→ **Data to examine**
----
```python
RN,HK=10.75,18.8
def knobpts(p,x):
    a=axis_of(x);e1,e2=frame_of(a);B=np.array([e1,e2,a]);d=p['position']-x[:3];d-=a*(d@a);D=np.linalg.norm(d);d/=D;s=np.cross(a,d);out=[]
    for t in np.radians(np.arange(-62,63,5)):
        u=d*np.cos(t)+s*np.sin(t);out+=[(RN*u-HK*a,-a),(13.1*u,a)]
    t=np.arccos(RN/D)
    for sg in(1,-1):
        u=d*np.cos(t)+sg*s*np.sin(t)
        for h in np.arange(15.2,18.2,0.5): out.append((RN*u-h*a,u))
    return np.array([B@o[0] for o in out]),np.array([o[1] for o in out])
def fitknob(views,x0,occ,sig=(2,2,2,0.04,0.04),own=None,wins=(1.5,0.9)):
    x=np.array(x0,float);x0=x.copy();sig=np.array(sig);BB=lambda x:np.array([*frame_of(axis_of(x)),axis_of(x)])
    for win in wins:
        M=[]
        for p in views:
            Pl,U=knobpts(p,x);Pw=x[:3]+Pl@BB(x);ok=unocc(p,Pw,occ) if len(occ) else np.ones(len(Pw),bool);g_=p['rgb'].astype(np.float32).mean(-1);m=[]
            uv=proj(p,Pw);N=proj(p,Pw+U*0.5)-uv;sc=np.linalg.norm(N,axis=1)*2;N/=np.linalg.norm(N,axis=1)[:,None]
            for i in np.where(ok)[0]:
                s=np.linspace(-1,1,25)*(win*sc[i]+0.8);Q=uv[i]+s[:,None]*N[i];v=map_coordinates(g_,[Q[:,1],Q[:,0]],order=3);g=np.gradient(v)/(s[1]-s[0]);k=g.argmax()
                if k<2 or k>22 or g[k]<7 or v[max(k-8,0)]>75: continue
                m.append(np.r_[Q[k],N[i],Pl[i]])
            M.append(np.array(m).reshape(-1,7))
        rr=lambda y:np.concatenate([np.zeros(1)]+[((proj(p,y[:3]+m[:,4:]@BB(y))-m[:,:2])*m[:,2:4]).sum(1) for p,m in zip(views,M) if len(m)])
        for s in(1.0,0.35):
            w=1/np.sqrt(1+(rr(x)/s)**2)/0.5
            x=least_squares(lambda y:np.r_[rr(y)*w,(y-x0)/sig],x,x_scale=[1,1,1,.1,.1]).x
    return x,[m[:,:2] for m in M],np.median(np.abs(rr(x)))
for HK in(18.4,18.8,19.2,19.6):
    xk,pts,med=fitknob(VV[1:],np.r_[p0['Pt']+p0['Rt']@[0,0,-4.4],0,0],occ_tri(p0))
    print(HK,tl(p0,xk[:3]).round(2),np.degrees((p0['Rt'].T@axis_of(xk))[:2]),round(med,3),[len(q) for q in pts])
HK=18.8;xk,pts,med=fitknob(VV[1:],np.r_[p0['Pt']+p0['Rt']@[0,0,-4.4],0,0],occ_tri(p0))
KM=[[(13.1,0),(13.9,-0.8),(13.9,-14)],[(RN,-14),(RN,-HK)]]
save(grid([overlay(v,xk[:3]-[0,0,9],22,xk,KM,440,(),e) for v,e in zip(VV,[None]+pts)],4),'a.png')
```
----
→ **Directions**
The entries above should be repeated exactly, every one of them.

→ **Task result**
```python
RN,HK=10.75,18.8
def knobpts(p,x):
    a=axis_of(x);e1,e2=frame_of(a);B=np.array([e1,e2,a]);d=p['position']-x[:3];d-=a*(d@a);D=np.linalg.norm(d);d/=D;s=np.cross(a,d);out=[]
    for t in np.radians(np.arange(-62,63,5)):
        u=d*np.cos(t)+s*np.sin(t);out+=[(RN*u-HK*a,-a),(13.1*u,a)]
    t=np.arccos(RN/D)
    for sg in(1,-1):
        u=d*np.cos(t)+sg*s*np.sin(t)
        for h in np.arange(15.2,18.2,0.5): out.append((RN*u-h*a,u))
    return np.array([B@o[0] for o in out]),np.array([o[1] for o in out])
def fitknob(views,x0,occ,sig=(2,2,2,0.04,0.04),own=None,wins=(1.5,0.9)):
    x=np.array(x0,float);x0=x.copy();sig=np.array(sig);BB=lambda x:np.array([*frame_of(axis_of(x)),axis_of(x)])
    for win in wins:
        M=[]
        for p in views:
            Pl,U=knobpts(p,x);Pw=x[:3]+Pl@BB(x);ok=unocc(p,Pw,occ) if len(occ) else np.ones(len(Pw),bool);g_=p['rgb'].astype(np.float32).mean(-1);m=[]
            uv=proj(p,Pw);N=proj(p,Pw+U*0.5)-uv;sc=np.linalg.norm(N,axis=1)*2;N/=np.linalg.norm(N,axis=1)[:,None]
            for i in np.where(ok)[0]:
                s=np.linspace(-1,1,25)*(win*sc[i]+0.8);Q=uv[i]+s[:,None]*N[i];v=map_coordinates(g_,[Q[:,1],Q[:,0]],order=3);g=np.gradient(v)/(s[1]-s[0]);k=g.argmax()
                if k<2 or k>22 or g[k]<7 or v[max(k-8,0)]>75: continue
                m.append(np.r_[Q[k],N[i],Pl[i]])
            M.append(np.array(m).reshape(-1,7))
        rr=lambda y:np.concatenate([np.zeros(1)]+[((proj(p,y[:3]+m[:,4:]@BB(y))-m[:,:2])*m[:,2:4]).sum(1) for p,m in zip(views,M) if len(m)])
        for s in(1.0,0.35):
            w=1/np.sqrt(1+(rr(x)/s)**2)/0.5
            x=least_squares(lambda y:np.r_[rr(y)*w,(y-x0)/sig],x,x_scale=[1,1,1,.1,.1]).x
    return x,[m[:,:2] for m in M],np.median(np.abs(rr(x)))
for HK in(18.4,18.8,19.2,19.6):
    xk,pts,med=fitknob(VV[1:],np.r_[p0['Pt']+p0['Rt']@[0,0,-4.4],0,0],occ_tri(p0))
    print(HK,tl(p0,xk[:3]).round(2),np.degrees((p0['Rt'].T@axis_of(xk))[:2]),round(med,3),[len(q) for q in pts])
HK=18.8;xk,pts,med=fitknob(VV[1:],np.r_[p0['Pt']+p0['Rt']@[0,0,-4.4],0,0],occ_tri(p0))
KM=[[(13.1,0),(13.9,-0.8),(13.9,-14)],[(RN,-14),(RN,-HK)]]
save(grid([overlay(v,xk[:3]-[0,0,9],22,xk,KM,440,(),e) for v,e in zip(VV,[None]+pts)],4),'a.png')
```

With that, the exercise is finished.